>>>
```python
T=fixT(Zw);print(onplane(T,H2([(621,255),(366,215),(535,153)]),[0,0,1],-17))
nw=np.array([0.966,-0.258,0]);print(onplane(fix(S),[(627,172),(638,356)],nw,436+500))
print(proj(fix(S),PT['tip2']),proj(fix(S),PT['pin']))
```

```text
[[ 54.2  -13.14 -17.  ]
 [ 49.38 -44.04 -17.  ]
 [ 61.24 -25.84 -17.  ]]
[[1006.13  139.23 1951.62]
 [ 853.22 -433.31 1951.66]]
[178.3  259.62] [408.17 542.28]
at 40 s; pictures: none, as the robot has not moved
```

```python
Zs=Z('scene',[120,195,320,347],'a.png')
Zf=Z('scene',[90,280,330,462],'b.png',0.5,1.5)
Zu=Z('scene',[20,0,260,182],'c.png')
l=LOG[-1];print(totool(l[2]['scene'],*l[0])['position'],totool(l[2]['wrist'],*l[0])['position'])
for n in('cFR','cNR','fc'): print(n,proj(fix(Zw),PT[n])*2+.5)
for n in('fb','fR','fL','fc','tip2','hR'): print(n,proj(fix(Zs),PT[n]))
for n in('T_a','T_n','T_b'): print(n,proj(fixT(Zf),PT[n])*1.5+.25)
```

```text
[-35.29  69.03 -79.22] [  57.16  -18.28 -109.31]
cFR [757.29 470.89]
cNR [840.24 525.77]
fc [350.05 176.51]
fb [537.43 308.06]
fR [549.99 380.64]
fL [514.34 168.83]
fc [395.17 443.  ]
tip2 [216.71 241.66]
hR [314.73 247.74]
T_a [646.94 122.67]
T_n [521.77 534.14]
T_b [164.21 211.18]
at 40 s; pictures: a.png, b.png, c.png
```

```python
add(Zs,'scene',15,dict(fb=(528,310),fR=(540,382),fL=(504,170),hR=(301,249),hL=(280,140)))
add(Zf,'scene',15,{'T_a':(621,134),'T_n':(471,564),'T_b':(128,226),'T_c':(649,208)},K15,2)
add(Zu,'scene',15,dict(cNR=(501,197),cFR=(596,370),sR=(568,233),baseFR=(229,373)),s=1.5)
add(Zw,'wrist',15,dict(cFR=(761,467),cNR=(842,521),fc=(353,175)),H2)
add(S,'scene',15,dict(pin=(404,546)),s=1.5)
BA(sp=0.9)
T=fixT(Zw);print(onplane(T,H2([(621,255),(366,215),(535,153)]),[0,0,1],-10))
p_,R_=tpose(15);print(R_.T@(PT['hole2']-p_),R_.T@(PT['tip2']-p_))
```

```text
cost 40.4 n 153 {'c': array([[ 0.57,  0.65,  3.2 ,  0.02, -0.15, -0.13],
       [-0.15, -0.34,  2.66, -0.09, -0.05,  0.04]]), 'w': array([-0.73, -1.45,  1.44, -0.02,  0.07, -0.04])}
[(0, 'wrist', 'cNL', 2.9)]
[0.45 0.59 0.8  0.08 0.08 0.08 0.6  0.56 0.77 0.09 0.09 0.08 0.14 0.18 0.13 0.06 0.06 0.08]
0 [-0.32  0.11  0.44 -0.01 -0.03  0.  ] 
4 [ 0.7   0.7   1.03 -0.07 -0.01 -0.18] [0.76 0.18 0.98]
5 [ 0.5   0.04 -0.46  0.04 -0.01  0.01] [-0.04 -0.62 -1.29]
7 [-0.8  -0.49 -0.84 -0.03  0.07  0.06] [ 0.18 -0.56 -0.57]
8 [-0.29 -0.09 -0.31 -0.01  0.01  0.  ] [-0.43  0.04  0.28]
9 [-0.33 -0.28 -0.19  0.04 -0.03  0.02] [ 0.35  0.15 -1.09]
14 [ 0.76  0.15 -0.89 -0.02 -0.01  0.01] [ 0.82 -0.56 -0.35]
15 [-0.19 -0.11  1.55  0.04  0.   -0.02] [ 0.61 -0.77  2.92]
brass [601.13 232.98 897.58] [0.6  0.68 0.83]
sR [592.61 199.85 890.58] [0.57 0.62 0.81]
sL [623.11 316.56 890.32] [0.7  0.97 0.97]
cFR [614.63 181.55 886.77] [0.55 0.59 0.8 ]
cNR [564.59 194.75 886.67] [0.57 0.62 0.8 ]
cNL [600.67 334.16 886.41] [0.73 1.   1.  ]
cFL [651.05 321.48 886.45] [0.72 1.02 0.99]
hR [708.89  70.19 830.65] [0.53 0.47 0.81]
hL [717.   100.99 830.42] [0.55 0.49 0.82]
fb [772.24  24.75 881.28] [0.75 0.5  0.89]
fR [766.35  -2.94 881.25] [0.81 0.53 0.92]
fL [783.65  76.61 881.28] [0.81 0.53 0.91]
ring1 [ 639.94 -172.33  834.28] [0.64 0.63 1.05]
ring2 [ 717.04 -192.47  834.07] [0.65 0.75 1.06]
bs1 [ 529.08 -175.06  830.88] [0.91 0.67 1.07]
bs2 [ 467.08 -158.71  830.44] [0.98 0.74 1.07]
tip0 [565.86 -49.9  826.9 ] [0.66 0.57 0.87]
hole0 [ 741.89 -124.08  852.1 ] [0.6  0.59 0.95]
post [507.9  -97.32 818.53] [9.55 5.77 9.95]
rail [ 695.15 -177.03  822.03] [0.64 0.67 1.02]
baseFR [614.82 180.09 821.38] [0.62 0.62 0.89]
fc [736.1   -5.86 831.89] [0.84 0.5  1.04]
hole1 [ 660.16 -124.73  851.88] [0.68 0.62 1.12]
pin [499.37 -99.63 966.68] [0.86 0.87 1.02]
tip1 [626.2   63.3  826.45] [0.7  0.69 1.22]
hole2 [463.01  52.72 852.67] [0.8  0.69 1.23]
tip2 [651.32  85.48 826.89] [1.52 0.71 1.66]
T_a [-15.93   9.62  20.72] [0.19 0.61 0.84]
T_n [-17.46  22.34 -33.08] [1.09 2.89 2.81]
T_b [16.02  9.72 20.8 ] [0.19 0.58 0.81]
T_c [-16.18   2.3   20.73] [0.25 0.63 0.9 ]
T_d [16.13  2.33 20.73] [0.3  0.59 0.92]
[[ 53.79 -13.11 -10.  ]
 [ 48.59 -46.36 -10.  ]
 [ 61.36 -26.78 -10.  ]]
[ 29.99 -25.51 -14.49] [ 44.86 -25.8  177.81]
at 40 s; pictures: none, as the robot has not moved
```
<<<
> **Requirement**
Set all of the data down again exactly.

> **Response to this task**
```python
T=fixT(Zw);print(onplane(T,H2([(621,255),(366,215),(535,153)]),[0,0,1],-17))
nw=np.array([0.966,-0.258,0]);print(onplane(fix(S),[(627,172),(638,356)],nw,436+500))
print(proj(fix(S),PT['tip2']),proj(fix(S),PT['pin']))
```

```text
[[ 54.2  -13.14 -17.  ]
 [ 49.38 -44.04 -17.  ]
 [ 61.24 -25.84 -17.  ]]
[[1006.13  139.23 1951.62]
 [ 853.22 -433.31 1951.66]]
[178.3  259.62] [408.17 542.28]
at 40 s; pictures: none, as the robot has not moved
```

```python
Zs=Z('scene',[120,195,320,347],'a.png')
Zf=Z('scene',[90,280,330,462],'b.png',0.5,1.5)
Zu=Z('scene',[20,0,260,182],'c.png')
l=LOG[-1];print(totool(l[2]['scene'],*l[0])['position'],totool(l[2]['wrist'],*l[0])['position'])
for n in('cFR','cNR','fc'): print(n,proj(fix(Zw),PT[n])*2+.5)
for n in('fb','fR','fL','fc','tip2','hR'): print(n,proj(fix(Zs),PT[n]))
for n in('T_a','T_n','T_b'): print(n,proj(fixT(Zf),PT[n])*1.5+.25)
```

```text
[-35.29  69.03 -79.22] [  57.16  -18.28 -109.31]
cFR [757.29 470.89]
cNR [840.24 525.77]
fc [350.05 176.51]
fb [537.43 308.06]
fR [549.99 380.64]
fL [514.34 168.83]
fc [395.17 443.  ]
tip2 [216.71 241.66]
hR [314.73 247.74]
T_a [646.94 122.67]
T_n [521.77 534.14]
T_b [164.21 211.18]
at 40 s; pictures: a.png, b.png, c.png
```

```python
add(Zs,'scene',15,dict(fb=(528,310),fR=(540,382),fL=(504,170),hR=(301,249),hL=(280,140)))
add(Zf,'scene',15,{'T_a':(621,134),'T_n':(471,564),'T_b':(128,226),'T_c':(649,208)},K15,2)
add(Zu,'scene',15,dict(cNR=(501,197),cFR=(596,370),sR=(568,233),baseFR=(229,373)),s=1.5)
add(Zw,'wrist',15,dict(cFR=(761,467),cNR=(842,521),fc=(353,175)),H2)
add(S,'scene',15,dict(pin=(404,546)),s=1.5)
BA(sp=0.9)
T=fixT(Zw);print(onplane(T,H2([(621,255),(366,215),(535,153)]),[0,0,1],-10))
p_,R_=tpose(15);print(R_.T@(PT['hole2']-p_),R_.T@(PT['tip2']-p_))
```

```text
cost 40.4 n 153 {'c': array([[ 0.57,  0.65,  3.2 ,  0.02, -0.15, -0.13],
       [-0.15, -0.34,  2.66, -0.09, -0.05,  0.04]]), 'w': array([-0.73, -1.45,  1.44, -0.02,  0.07, -0.04])}
[(0, 'wrist', 'cNL', 2.9)]
[0.45 0.59 0.8  0.08 0.08 0.08 0.6  0.56 0.77 0.09 0.09 0.08 0.14 0.18 0.13 0.06 0.06 0.08]
0 [-0.32  0.11  0.44 -0.01 -0.03  0.  ] 
4 [ 0.7   0.7   1.03 -0.07 -0.01 -0.18] [0.76 0.18 0.98]
5 [ 0.5   0.04 -0.46  0.04 -0.01  0.01] [-0.04 -0.62 -1.29]
7 [-0.8  -0.49 -0.84 -0.03  0.07  0.06] [ 0.18 -0.56 -0.57]
8 [-0.29 -0.09 -0.31 -0.01  0.01  0.  ] [-0.43  0.04  0.28]
9 [-0.33 -0.28 -0.19  0.04 -0.03  0.02] [ 0.35  0.15 -1.09]
14 [ 0.76  0.15 -0.89 -0.02 -0.01  0.01] [ 0.82 -0.56 -0.35]
15 [-0.19 -0.11  1.55  0.04  0.   -0.02] [ 0.61 -0.77  2.92]
brass [601.13 232.98 897.58] [0.6  0.68 0.83]
sR [592.61 199.85 890.58] [0.57 0.62 0.81]
sL [623.11 316.56 890.32] [0.7  0.97 0.97]
cFR [614.63 181.55 886.77] [0.55 0.59 0.8 ]
cNR [564.59 194.75 886.67] [0.57 0.62 0.8 ]
cNL [600.67 334.16 886.41] [0.73 1.   1.  ]
cFL [651.05 321.48 886.45] [0.72 1.02 0.99]
hR [708.89  70.19 830.65] [0.53 0.47 0.81]
hL [717.   100.99 830.42] [0.55 0.49 0.82]
fb [772.24  24.75 881.28] [0.75 0.5  0.89]
fR [766.35  -2.94 881.25] [0.81 0.53 0.92]
fL [783.65  76.61 881.28] [0.81 0.53 0.91]
ring1 [ 639.94 -172.33  834.28] [0.64 0.63 1.05]
ring2 [ 717.04 -192.47  834.07] [0.65 0.75 1.06]
bs1 [ 529.08 -175.06  830.88] [0.91 0.67 1.07]
bs2 [ 467.08 -158.71  830.44] [0.98 0.74 1.07]
tip0 [565.86 -49.9  826.9 ] [0.66 0.57 0.87]
hole0 [ 741.89 -124.08  852.1 ] [0.6  0.59 0.95]
post [507.9  -97.32 818.53] [9.55 5.77 9.95]
rail [ 695.15 -177.03  822.03] [0.64 0.67 1.02]
baseFR [614.82 180.09 821.38] [0.62 0.62 0.89]
fc [736.1   -5.86 831.89] [0.84 0.5  1.04]
hole1 [ 660.16 -124.73  851.88] [0.68 0.62 1.12]
pin [499.37 -99.63 966.68] [0.86 0.87 1.02]
tip1 [626.2   63.3  826.45] [0.7  0.69 1.22]
hole2 [463.01  52.72 852.67] [0.8  0.69 1.23]
tip2 [651.32  85.48 826.89] [1.52 0.71 1.66]
T_a [-15.93   9.62  20.72] [0.19 0.61 0.84]
T_n [-17.46  22.34 -33.08] [1.09 2.89 2.81]
T_b [16.02  9.72 20.8 ] [0.19 0.58 0.81]
T_c [-16.18   2.3   20.73] [0.25 0.63 0.9 ]
T_d [16.13  2.33 20.73] [0.3  0.59 0.92]
[[ 53.79 -13.11 -10.  ]
 [ 48.59 -46.36 -10.  ]
 [ 61.36 -26.78 -10.  ]]
[ 29.99 -25.51 -14.49] [ 44.86 -25.8  177.81]
at 40 s; pictures: none, as the robot has not moved
```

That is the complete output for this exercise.